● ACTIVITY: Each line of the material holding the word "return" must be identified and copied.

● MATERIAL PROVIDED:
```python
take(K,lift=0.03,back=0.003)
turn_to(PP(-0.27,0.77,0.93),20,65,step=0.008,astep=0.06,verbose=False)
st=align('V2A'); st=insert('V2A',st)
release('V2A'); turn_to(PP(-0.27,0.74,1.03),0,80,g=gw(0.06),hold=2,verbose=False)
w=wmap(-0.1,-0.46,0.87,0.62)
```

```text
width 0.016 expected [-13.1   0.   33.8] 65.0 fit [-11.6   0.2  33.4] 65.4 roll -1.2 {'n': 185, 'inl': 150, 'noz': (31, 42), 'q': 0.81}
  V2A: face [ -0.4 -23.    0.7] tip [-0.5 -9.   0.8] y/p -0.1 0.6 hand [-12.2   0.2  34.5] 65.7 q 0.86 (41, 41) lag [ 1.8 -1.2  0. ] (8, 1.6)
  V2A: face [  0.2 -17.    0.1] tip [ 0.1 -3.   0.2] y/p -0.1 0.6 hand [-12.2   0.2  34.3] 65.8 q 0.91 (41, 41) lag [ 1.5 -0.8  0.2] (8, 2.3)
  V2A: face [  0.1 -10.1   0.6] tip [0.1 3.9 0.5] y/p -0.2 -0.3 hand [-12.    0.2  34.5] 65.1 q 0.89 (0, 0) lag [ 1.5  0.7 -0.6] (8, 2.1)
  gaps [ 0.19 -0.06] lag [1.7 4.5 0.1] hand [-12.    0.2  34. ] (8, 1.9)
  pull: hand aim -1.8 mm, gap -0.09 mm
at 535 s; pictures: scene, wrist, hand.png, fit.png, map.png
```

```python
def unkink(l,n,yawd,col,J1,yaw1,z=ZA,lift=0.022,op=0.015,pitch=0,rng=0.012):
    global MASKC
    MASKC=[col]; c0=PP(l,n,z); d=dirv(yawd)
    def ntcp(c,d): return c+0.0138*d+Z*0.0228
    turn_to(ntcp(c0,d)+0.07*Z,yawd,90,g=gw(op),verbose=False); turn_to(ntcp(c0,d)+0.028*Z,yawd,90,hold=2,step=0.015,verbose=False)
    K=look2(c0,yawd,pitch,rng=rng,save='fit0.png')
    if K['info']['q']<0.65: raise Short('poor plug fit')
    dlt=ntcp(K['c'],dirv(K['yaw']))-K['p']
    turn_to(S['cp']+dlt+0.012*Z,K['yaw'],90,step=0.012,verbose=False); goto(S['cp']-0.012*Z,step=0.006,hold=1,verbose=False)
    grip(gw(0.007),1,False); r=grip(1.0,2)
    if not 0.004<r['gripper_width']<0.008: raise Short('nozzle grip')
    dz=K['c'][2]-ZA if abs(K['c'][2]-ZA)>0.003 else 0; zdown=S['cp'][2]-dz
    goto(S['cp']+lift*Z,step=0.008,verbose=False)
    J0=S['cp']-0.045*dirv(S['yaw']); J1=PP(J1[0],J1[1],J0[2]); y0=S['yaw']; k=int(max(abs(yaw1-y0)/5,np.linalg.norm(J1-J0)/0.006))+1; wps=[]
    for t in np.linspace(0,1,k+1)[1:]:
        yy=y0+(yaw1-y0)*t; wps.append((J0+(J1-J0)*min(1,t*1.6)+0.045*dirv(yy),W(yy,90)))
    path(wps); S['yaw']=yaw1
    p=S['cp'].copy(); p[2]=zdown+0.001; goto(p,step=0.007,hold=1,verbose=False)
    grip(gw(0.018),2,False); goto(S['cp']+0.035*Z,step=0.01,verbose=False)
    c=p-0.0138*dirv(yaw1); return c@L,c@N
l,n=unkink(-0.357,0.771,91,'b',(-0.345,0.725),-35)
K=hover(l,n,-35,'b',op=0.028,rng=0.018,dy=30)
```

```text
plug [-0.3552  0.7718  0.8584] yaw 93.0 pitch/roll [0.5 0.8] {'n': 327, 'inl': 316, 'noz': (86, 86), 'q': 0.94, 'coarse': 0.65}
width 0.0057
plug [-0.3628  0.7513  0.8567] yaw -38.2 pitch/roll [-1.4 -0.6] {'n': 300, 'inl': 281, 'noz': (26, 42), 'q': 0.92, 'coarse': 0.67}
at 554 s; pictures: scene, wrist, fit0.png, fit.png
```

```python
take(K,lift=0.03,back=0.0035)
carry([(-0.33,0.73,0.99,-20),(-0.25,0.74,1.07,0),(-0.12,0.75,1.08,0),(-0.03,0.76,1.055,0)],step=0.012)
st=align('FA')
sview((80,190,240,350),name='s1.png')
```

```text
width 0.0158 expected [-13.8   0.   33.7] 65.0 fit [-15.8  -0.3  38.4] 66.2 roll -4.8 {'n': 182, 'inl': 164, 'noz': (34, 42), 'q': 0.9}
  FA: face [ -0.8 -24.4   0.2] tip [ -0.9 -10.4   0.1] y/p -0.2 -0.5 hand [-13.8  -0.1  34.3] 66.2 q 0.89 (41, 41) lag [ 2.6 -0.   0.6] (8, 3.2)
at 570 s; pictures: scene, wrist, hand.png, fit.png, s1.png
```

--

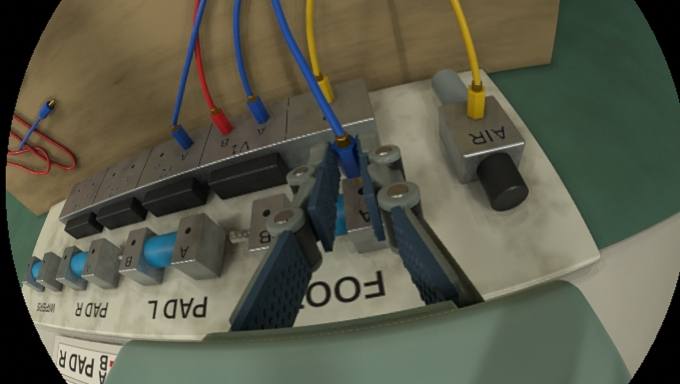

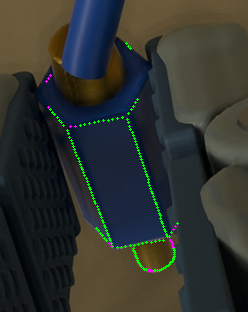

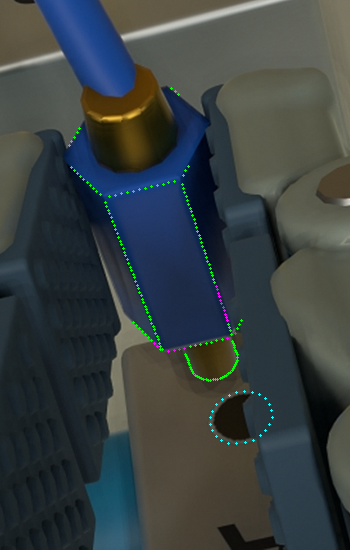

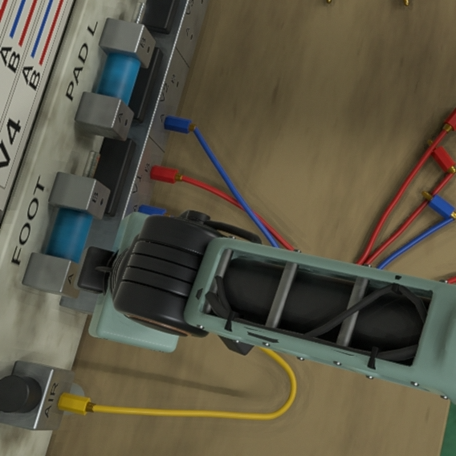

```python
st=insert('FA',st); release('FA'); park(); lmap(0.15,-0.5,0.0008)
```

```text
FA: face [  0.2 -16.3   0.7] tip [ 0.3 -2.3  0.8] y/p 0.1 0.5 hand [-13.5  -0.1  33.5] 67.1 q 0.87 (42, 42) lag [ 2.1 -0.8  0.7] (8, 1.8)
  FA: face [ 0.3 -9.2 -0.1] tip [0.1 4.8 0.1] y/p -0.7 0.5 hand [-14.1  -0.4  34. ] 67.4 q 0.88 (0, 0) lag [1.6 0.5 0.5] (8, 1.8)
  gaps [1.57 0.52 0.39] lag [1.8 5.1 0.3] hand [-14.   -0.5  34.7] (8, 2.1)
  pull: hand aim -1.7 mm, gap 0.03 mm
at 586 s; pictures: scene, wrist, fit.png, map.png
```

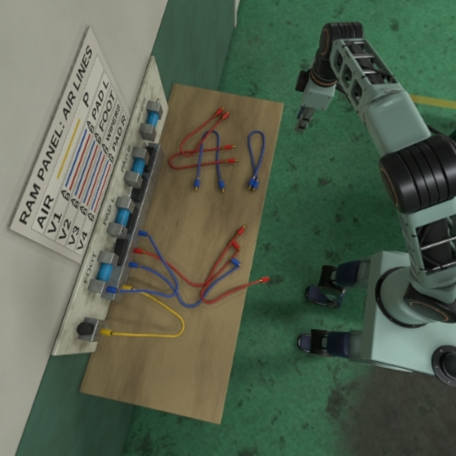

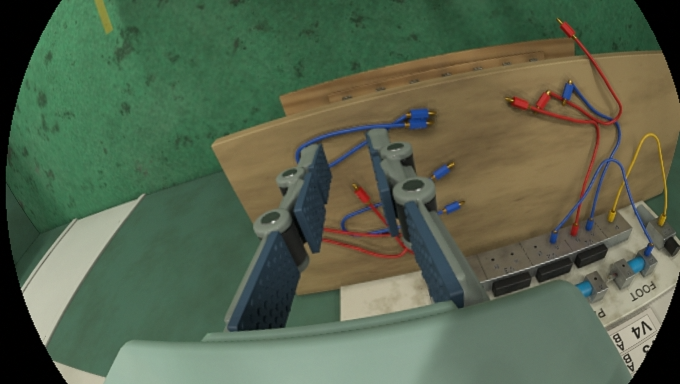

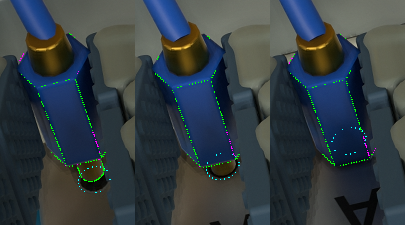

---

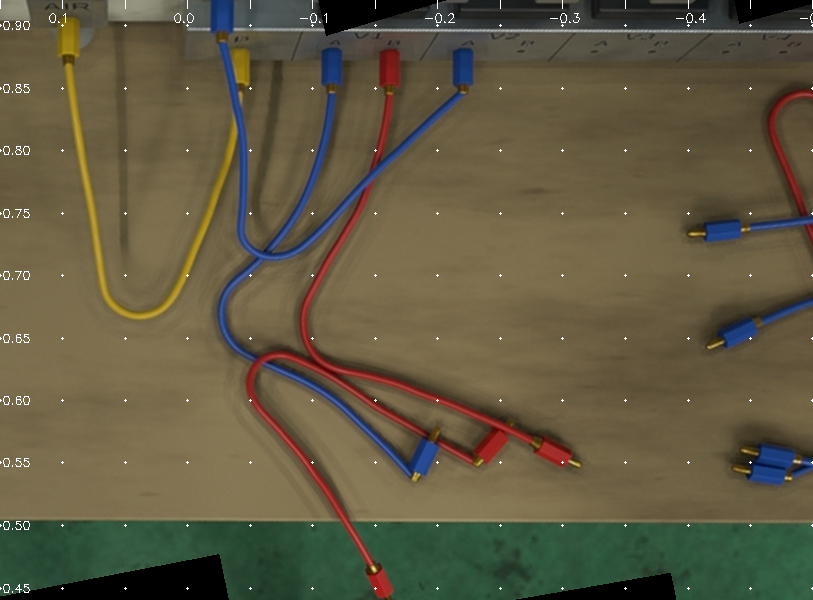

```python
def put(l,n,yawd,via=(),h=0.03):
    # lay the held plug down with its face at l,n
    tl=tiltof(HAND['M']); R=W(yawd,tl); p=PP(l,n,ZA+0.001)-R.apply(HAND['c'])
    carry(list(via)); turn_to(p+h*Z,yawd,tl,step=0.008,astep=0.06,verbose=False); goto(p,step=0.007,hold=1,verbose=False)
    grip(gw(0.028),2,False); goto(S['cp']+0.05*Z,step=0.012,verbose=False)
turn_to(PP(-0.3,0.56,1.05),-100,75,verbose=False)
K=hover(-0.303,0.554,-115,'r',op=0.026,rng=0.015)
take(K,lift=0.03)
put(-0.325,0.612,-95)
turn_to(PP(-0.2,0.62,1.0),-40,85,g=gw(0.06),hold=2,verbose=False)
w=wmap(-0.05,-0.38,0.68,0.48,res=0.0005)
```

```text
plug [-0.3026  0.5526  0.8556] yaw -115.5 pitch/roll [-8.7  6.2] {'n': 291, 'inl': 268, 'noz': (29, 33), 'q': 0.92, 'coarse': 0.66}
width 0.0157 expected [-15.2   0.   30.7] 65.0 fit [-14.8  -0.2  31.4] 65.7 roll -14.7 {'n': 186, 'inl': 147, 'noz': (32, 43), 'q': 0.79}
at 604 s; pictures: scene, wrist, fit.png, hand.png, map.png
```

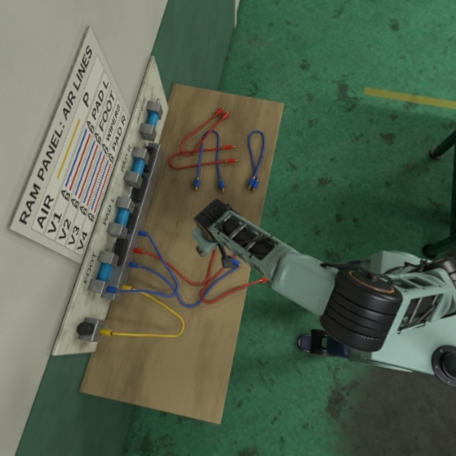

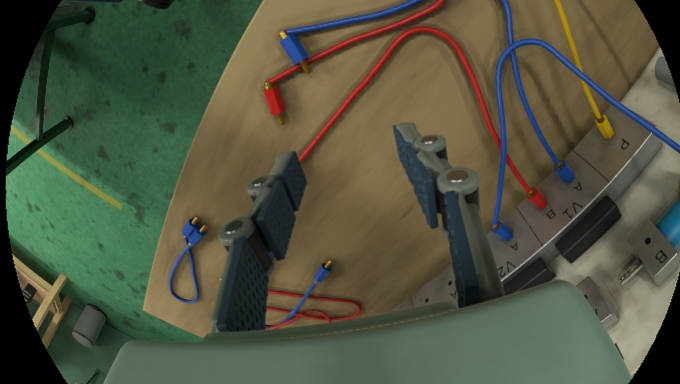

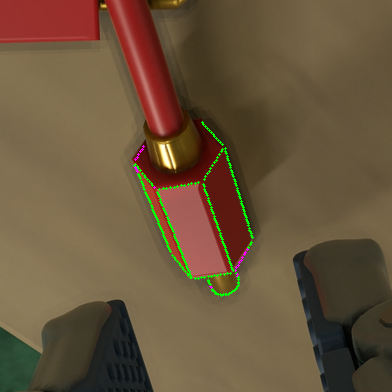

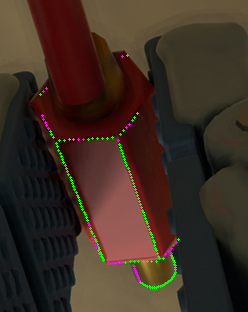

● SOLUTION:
    def ntcp(c,d): return c+0.0138*d+Z*0.0228
    c=p-0.0138*dirv(yaw1); return c@L,c@N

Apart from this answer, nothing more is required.